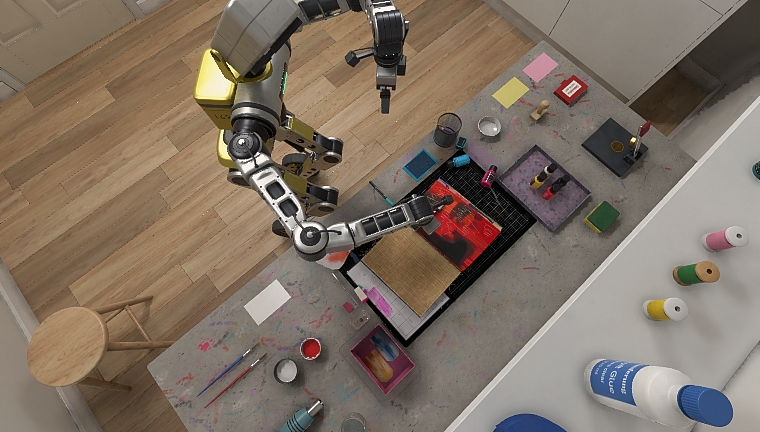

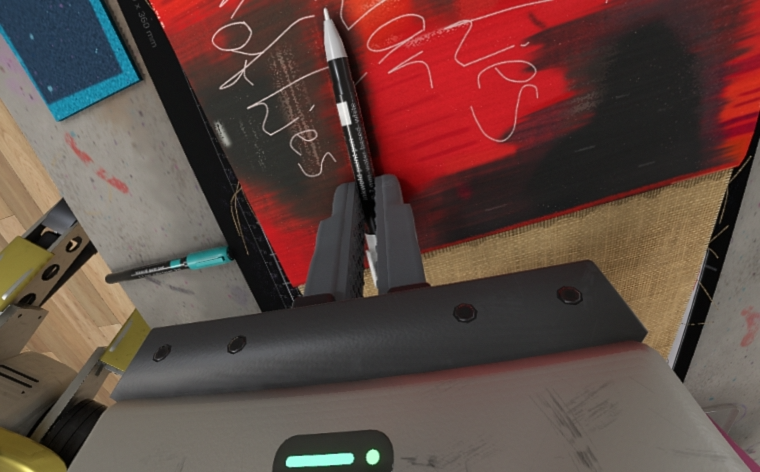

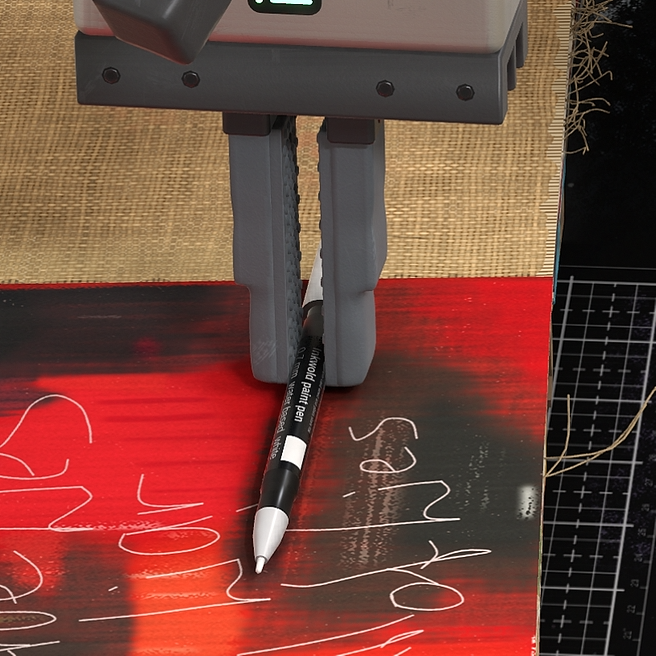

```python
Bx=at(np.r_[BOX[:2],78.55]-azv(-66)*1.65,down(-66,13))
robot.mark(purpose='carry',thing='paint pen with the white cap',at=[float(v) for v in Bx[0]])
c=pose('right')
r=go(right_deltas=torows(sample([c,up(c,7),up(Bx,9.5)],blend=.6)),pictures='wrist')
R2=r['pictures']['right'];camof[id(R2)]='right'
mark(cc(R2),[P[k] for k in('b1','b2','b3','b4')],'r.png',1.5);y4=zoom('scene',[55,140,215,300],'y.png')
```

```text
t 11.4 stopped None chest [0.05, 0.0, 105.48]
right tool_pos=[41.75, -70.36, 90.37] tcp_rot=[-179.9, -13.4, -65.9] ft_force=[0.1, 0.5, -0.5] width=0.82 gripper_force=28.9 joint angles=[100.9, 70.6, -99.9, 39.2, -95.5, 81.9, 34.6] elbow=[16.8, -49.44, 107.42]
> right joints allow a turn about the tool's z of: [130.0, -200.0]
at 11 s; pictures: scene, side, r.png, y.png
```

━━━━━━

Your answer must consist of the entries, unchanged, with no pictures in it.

```python
Bx=at(np.r_[BOX[:2],78.55]-azv(-66)*1.65,down(-66,13))
robot.mark(purpose='carry',thing='paint pen with the white cap',at=[float(v) for v in Bx[0]])
c=pose('right')
r=go(right_deltas=torows(sample([c,up(c,7),up(Bx,9.5)],blend=.6)),pictures='wrist')
R2=r['pictures']['right'];camof[id(R2)]='right'
mark(cc(R2),[P[k] for k in('b1','b2','b3','b4')],'r.png',1.5);y4=zoom('scene',[55,140,215,300],'y.png')
```

```text
t 11.4 stopped None chest [0.05, 0.0, 105.48]
right tool_pos=[41.75, -70.36, 90.37] tcp_rot=[-179.9, -13.4, -65.9] ft_force=[0.1, 0.5, -0.5] width=0.82 gripper_force=28.9 joint angles=[100.9, 70.6, -99.9, 39.2, -95.5, 81.9, 34.6] elbow=[16.8, -49.44, 107.42]
> right joints allow a turn about the tool's z of: [130.0, -200.0]
at 11 s; pictures: scene, side, r.png, y.png
```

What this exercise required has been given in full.